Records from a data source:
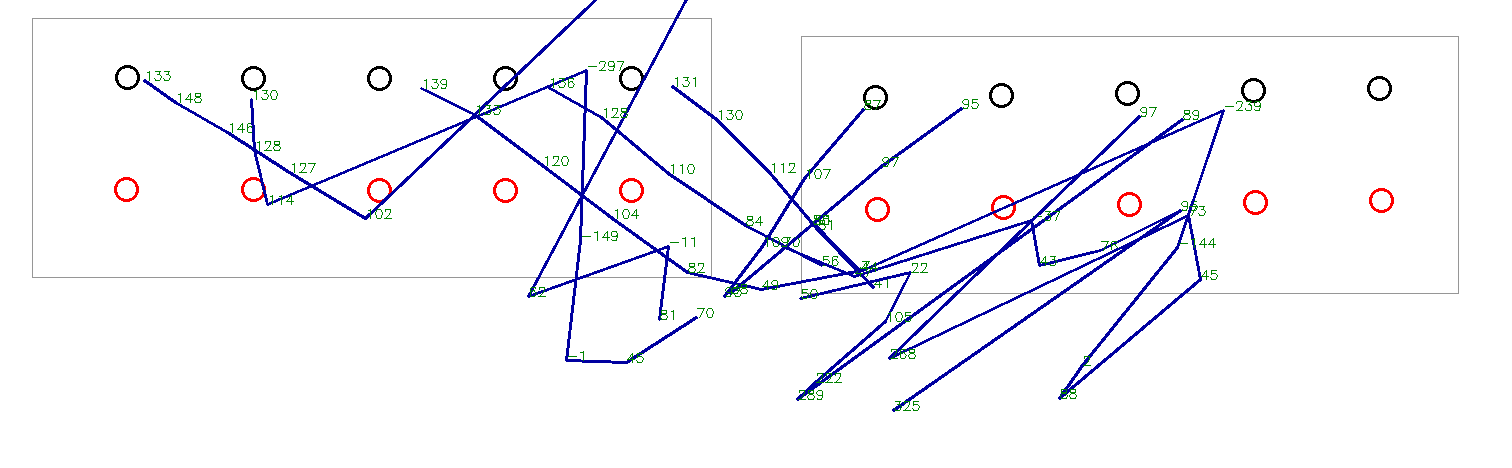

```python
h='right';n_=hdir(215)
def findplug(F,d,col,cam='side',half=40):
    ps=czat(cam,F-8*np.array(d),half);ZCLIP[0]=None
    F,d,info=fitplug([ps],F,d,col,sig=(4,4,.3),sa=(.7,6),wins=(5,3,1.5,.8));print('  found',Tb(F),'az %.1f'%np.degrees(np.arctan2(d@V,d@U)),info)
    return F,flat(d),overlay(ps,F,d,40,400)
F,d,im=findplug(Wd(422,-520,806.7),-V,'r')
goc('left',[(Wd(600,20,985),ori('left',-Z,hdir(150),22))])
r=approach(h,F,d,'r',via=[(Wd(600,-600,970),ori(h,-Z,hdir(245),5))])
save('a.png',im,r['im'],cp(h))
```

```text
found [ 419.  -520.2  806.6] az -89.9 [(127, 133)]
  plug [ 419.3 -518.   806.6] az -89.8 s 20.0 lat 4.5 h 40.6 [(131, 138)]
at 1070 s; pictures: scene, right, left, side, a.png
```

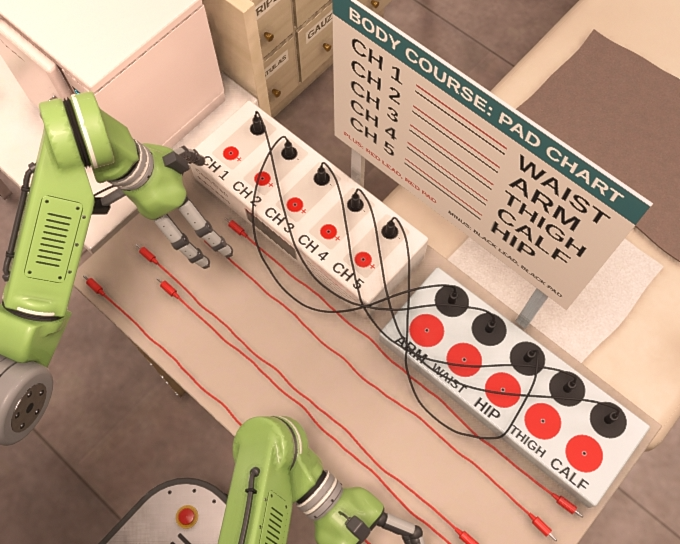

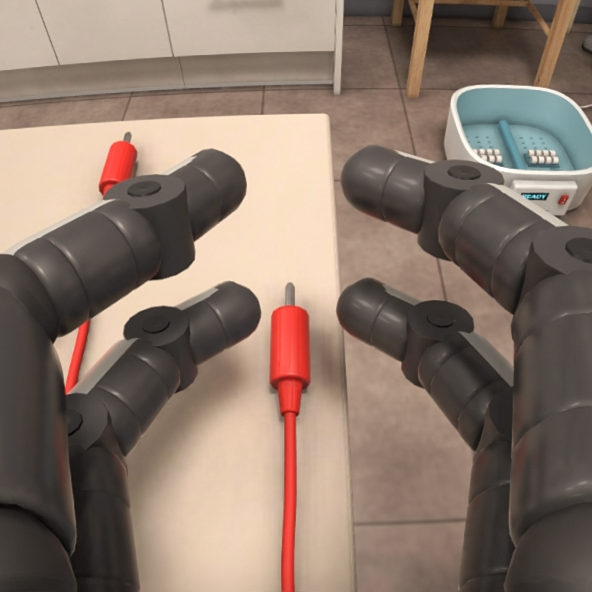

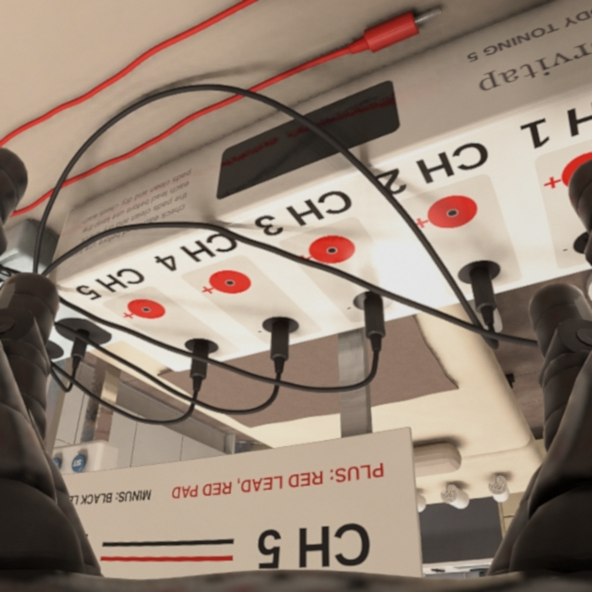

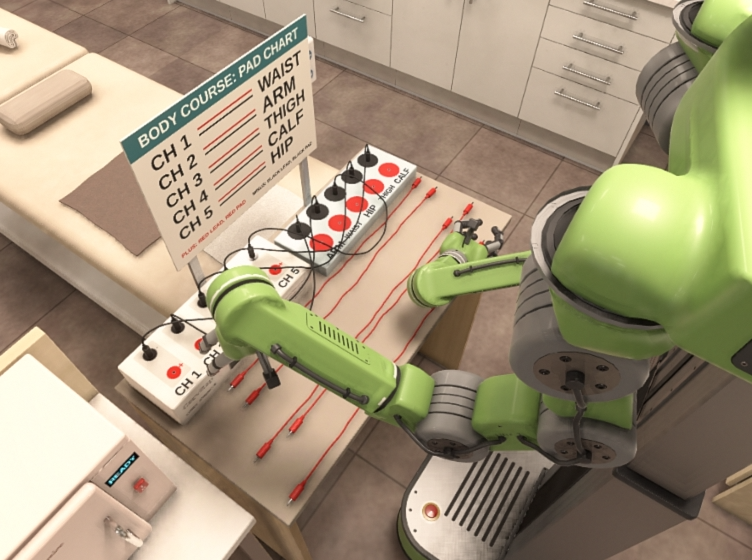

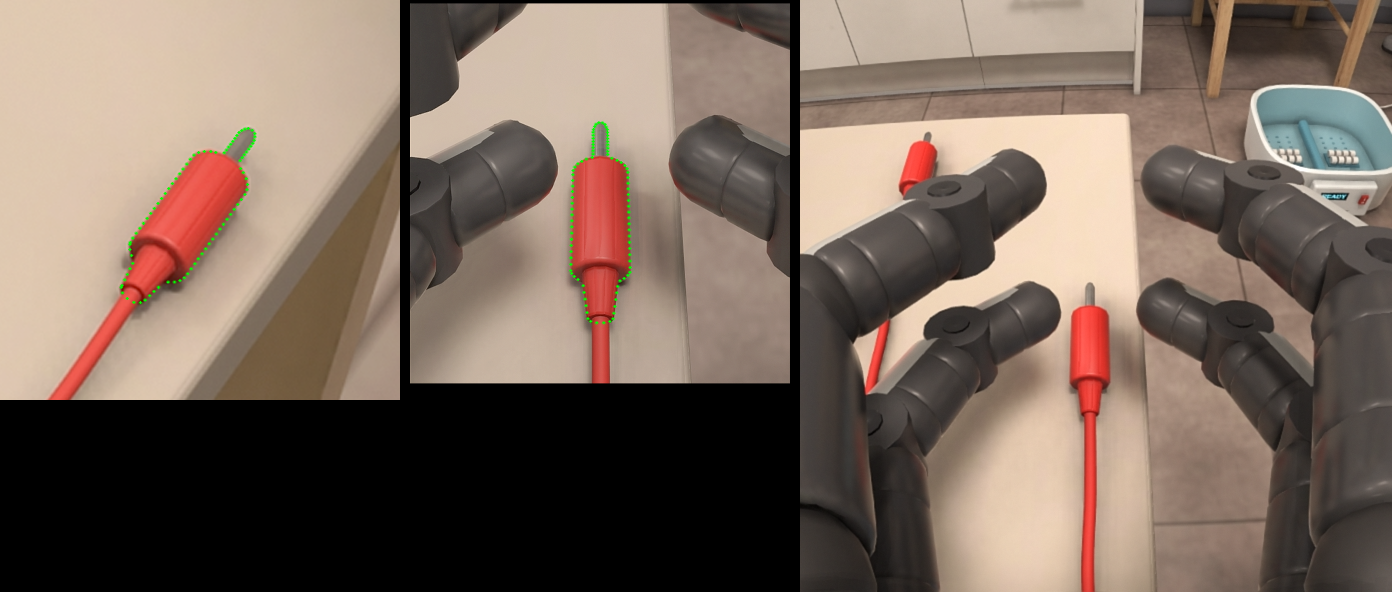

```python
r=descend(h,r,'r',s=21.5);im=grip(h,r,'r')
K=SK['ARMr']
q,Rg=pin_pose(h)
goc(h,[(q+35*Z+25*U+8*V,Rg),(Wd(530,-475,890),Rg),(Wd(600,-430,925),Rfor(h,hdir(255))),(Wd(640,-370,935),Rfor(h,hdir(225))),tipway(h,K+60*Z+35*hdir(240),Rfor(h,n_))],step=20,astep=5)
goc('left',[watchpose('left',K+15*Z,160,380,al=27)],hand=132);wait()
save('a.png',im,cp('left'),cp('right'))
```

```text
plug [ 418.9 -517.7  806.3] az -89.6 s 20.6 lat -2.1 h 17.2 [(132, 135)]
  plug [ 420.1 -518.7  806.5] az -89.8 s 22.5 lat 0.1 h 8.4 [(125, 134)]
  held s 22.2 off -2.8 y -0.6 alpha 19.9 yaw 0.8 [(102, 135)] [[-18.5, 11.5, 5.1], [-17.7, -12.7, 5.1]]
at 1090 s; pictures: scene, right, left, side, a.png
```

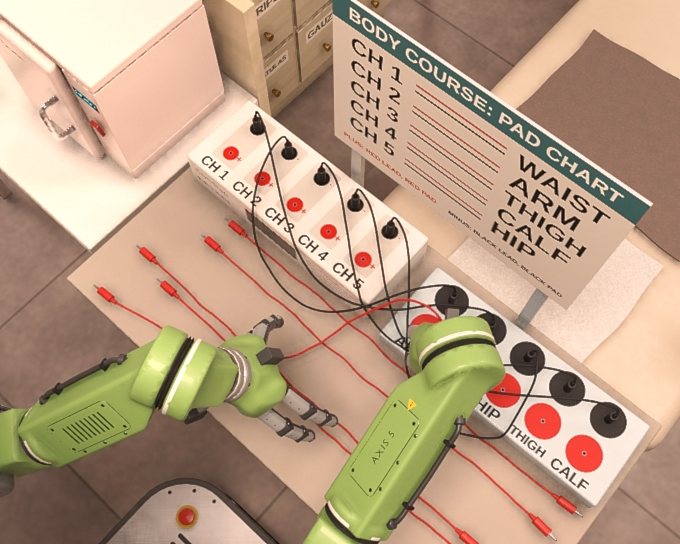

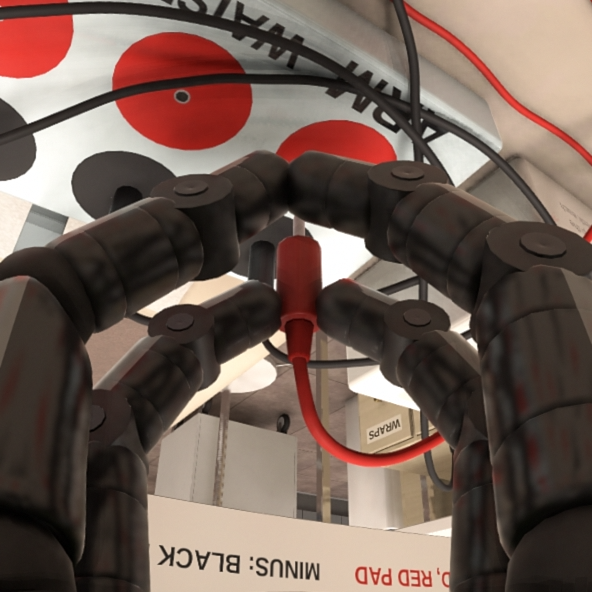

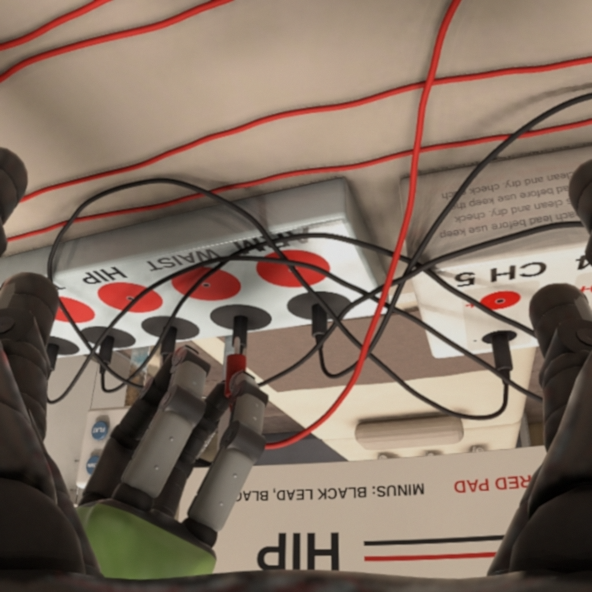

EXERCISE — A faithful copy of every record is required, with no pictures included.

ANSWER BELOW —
```python
h='right';n_=hdir(215)
def findplug(F,d,col,cam='side',half=40):
    ps=czat(cam,F-8*np.array(d),half);ZCLIP[0]=None
    F,d,info=fitplug([ps],F,d,col,sig=(4,4,.3),sa=(.7,6),wins=(5,3,1.5,.8));print('  found',Tb(F),'az %.1f'%np.degrees(np.arctan2(d@V,d@U)),info)
    return F,flat(d),overlay(ps,F,d,40,400)
F,d,im=findplug(Wd(422,-520,806.7),-V,'r')
goc('left',[(Wd(600,20,985),ori('left',-Z,hdir(150),22))])
r=approach(h,F,d,'r',via=[(Wd(600,-600,970),ori(h,-Z,hdir(245),5))])
save('a.png',im,r['im'],cp(h))
```

```text
found [ 419.  -520.2  806.6] az -89.9 [(127, 133)]
  plug [ 419.3 -518.   806.6] az -89.8 s 20.0 lat 4.5 h 40.6 [(131, 138)]
at 1070 s; pictures: scene, right, left, side, a.png
```






```python
r=descend(h,r,'r',s=21.5);im=grip(h,r,'r')
K=SK['ARMr']
q,Rg=pin_pose(h)
goc(h,[(q+35*Z+25*U+8*V,Rg),(Wd(530,-475,890),Rg),(Wd(600,-430,925),Rfor(h,hdir(255))),(Wd(640,-370,935),Rfor(h,hdir(225))),tipway(h,K+60*Z+35*hdir(240),Rfor(h,n_))],step=20,astep=5)
goc('left',[watchpose('left',K+15*Z,160,380,al=27)],hand=132);wait()
save('a.png',im,cp('left'),cp('right'))
```

```text
plug [ 418.9 -517.7  806.3] az -89.6 s 20.6 lat -2.1 h 17.2 [(132, 135)]
  plug [ 420.1 -518.7  806.5] az -89.8 s 22.5 lat 0.1 h 8.4 [(125, 134)]
  held s 22.2 off -2.8 y -0.6 alpha 19.9 yaw 0.8 [(102, 135)] [[-18.5, 11.5, 5.1], [-17.7, -12.7, 5.1]]
at 1090 s; pictures: scene, right, left, side, a.png
```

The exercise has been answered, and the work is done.